いまHiveを使おうと思うと、周囲に誰も教えてくれる人がいない場合はいきなり「プログラミングHive」になってしまう。正直あの本は初心者が読む本じゃないし、あれを買えとはとても言えないと思う。あれはなんというか、Hadoopの管理やったりHiveのことだけ本当に年中考えてるような人が買うものだ。

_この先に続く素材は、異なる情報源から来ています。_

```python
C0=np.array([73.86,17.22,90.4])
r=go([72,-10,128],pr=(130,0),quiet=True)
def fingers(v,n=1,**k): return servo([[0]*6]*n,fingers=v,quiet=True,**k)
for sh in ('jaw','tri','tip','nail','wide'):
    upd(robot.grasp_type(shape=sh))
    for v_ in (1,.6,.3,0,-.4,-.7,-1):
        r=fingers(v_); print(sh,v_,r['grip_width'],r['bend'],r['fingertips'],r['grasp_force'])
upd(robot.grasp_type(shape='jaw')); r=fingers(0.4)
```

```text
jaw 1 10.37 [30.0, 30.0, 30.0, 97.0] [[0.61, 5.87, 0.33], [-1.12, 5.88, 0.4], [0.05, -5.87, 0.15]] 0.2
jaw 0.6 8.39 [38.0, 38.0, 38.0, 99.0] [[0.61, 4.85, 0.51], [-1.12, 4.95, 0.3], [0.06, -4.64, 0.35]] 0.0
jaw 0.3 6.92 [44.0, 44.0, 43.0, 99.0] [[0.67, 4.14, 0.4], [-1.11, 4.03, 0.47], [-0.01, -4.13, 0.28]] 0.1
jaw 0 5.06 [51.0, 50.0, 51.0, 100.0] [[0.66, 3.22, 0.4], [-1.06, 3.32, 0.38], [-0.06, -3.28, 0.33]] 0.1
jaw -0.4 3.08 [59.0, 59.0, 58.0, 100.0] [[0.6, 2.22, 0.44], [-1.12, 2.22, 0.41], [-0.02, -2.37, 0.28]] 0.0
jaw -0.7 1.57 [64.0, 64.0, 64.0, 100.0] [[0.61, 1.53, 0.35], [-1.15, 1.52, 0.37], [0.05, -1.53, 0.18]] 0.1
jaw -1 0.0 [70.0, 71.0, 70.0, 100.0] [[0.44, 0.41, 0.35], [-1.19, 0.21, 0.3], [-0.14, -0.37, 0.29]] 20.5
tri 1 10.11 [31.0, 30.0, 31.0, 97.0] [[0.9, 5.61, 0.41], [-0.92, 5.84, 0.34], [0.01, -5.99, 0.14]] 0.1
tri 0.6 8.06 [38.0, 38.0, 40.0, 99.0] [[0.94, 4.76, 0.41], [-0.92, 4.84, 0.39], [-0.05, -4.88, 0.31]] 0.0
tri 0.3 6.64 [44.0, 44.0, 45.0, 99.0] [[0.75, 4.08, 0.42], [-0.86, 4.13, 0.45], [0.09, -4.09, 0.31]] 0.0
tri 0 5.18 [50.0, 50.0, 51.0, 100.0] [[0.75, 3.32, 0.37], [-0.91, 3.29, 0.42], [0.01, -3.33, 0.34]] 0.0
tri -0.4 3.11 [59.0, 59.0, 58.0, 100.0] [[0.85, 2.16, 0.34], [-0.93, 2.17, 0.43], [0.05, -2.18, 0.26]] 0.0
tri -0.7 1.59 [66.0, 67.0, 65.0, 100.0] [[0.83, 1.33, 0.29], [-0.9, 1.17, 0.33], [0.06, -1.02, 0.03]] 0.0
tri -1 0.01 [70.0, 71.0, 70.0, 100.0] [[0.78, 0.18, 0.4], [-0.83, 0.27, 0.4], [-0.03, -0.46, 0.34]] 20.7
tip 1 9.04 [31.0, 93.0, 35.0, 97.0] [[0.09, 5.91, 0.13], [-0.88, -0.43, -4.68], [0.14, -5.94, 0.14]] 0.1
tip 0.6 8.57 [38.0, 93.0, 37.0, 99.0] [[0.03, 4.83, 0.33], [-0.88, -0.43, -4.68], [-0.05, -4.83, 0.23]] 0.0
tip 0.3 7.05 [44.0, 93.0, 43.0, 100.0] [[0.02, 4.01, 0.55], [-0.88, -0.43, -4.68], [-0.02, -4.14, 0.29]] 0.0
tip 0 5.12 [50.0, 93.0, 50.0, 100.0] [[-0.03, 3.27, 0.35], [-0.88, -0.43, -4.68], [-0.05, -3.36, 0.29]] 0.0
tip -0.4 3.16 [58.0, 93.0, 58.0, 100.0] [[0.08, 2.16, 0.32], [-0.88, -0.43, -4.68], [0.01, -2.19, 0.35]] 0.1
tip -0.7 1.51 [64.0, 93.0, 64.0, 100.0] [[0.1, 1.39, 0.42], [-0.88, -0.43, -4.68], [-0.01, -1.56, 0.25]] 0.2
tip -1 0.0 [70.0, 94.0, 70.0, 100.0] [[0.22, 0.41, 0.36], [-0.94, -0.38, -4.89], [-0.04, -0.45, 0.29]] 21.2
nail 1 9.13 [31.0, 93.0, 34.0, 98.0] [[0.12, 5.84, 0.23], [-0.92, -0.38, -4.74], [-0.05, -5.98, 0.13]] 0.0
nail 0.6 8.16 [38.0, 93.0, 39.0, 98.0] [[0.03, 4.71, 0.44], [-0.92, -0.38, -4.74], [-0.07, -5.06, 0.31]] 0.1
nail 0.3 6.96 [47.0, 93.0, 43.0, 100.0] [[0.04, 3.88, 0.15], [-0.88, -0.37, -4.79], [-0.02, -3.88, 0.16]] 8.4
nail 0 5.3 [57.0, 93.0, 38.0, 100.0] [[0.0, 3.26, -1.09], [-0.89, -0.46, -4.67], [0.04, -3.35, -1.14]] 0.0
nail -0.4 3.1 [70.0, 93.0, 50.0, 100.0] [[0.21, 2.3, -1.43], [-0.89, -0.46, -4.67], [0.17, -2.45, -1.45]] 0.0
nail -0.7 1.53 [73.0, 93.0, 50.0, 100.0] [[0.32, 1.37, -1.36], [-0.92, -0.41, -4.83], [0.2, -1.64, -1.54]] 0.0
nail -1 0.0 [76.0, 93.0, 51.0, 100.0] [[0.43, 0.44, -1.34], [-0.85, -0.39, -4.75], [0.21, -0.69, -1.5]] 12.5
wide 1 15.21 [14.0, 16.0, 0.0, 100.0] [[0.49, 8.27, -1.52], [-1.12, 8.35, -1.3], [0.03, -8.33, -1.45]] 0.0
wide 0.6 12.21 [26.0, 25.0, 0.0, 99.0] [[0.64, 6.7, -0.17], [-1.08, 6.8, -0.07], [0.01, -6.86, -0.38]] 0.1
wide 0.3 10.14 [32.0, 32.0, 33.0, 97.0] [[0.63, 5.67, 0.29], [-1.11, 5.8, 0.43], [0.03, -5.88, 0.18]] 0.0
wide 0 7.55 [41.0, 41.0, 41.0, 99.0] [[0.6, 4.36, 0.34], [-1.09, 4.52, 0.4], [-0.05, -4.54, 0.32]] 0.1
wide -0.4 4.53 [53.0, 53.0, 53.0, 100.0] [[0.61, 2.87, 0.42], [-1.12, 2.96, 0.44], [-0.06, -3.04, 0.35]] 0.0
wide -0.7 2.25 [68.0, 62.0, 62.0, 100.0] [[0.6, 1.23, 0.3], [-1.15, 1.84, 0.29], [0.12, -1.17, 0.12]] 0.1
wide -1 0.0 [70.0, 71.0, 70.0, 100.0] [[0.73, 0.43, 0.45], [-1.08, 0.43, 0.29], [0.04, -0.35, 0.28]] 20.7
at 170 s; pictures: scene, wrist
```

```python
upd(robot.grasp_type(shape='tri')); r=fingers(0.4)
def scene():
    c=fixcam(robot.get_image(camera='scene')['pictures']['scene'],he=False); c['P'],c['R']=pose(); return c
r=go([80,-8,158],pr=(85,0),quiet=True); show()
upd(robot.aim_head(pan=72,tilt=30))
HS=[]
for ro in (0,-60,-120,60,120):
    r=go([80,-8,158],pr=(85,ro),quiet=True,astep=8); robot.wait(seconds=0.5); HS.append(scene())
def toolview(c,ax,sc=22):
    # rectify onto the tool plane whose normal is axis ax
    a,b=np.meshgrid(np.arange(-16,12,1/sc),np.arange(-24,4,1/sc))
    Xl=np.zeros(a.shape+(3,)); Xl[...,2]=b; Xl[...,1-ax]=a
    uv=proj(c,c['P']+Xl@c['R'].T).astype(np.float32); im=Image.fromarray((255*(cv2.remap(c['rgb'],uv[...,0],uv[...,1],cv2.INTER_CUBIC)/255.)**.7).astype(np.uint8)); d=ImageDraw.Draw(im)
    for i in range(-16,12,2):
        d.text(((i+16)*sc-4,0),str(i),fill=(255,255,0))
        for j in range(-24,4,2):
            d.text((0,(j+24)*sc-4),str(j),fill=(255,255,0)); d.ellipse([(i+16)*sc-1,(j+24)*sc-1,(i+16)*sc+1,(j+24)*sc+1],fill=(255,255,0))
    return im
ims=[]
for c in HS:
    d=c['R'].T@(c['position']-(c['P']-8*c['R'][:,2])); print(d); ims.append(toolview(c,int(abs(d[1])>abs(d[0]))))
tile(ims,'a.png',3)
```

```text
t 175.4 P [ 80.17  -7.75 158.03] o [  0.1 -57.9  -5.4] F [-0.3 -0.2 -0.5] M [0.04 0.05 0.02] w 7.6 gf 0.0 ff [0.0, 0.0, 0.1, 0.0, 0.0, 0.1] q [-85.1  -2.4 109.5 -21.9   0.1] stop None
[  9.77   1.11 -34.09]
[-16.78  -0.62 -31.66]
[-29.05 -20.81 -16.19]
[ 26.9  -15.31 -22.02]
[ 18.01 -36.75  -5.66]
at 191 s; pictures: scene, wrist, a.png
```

Hive自体のいいところは、記法がほぼSQLなこと。なぜそれが良い理由になるかというと、MapReduceって何? という一般のソフトウェアエンジニアに向けても間口を開けるからだと思う。なので、おそらくこの本くらい簡単に入門できる本があるのがふさわしいのだ。
この電子書籍、誰か日本語訳しないかな? そのくらい良かった。安いしね。いまだと US$ 12.74 !

細かくあれこれ

特に良かった点、気になった点などを箇条書きで。

  • いきなり set hive.exec.mode.local.auto=true; してるのはちょっとなあ
    • 試すにはいいけど、これ実際のクラスタで設定すると変なのが local mode で実行されて悲しくなるんだよね*3
  • 複合データ型(array, struct, map等)について CREATE TABLE の実例つきで解説してあるのはすばらしい
    • これ wiki を見てもいまいちどう指定するのかわからなかったりしてて、実例があるのは本当に良いと思う
  • "Using Hive non-interactively" というトピック、Hive CLI から一発で(-e とか -f で)実行するものについての記述だった
    • hiveserverについての記述はこの本には無かったのがちょっと残念……誰も使ってないのかなhiveserver、便利なのに
  • JOINのトピックのところに "Multiple selects" という話が載ってるが、これはwiki では "Multiple inserts" と書かれているもの
    • なぜ違う名前で載せてしまったのか、skewの関係があるとはいえなぜJOINのトピックに載っているのか、がちょっと残念
    • Multiple inserts自体は非常に有用で、下手をするとJOINより多用するのでもうちょっと重視してもよかったと思う
  • JOINの使いかた、IN句のかわりに LEFT SEMI JOIN を使う、みたいなのも載ってると便利だったかも (参考)
  • ファイルフォーマットのトピックのところに圧縮について何も書かれていない、なんということだ
    • 圧縮率の違いとか言いだすと面倒だけど gz を扱う/出力する方法くらいはあって良いと思う、というかデータ量でかいのに圧縮ないと死ぬ
  • 関数の説明のところ
    • explodeの使いかたが詳しいのはかなり実践的だと思う
    • aggregate functions のところに GROUP BY ... WITH ROLLUP についての記述もあると良かったな、Hive 0.10 準拠なんだし
  • UDFの作りかた実例がある、しかも単純なUDFだけじゃなくて table-generating functions / aggregation functions についても実例つき!
    • なんだかんだでUDFを作らないとうまくいかないケースは多いと思うので、この短い本でこれがあるのはすばらしい
    • ただ「このコードをコンパイルしてjarにして」とだけあってその手順は省略されているのはちょっとつらい、Java が常識ではない人も世の中にはいる

あとひとつ、今だったら Impala なんかの説明もあると良かったのかもねえ。長くなるからやっぱり別のを読んでね、かな。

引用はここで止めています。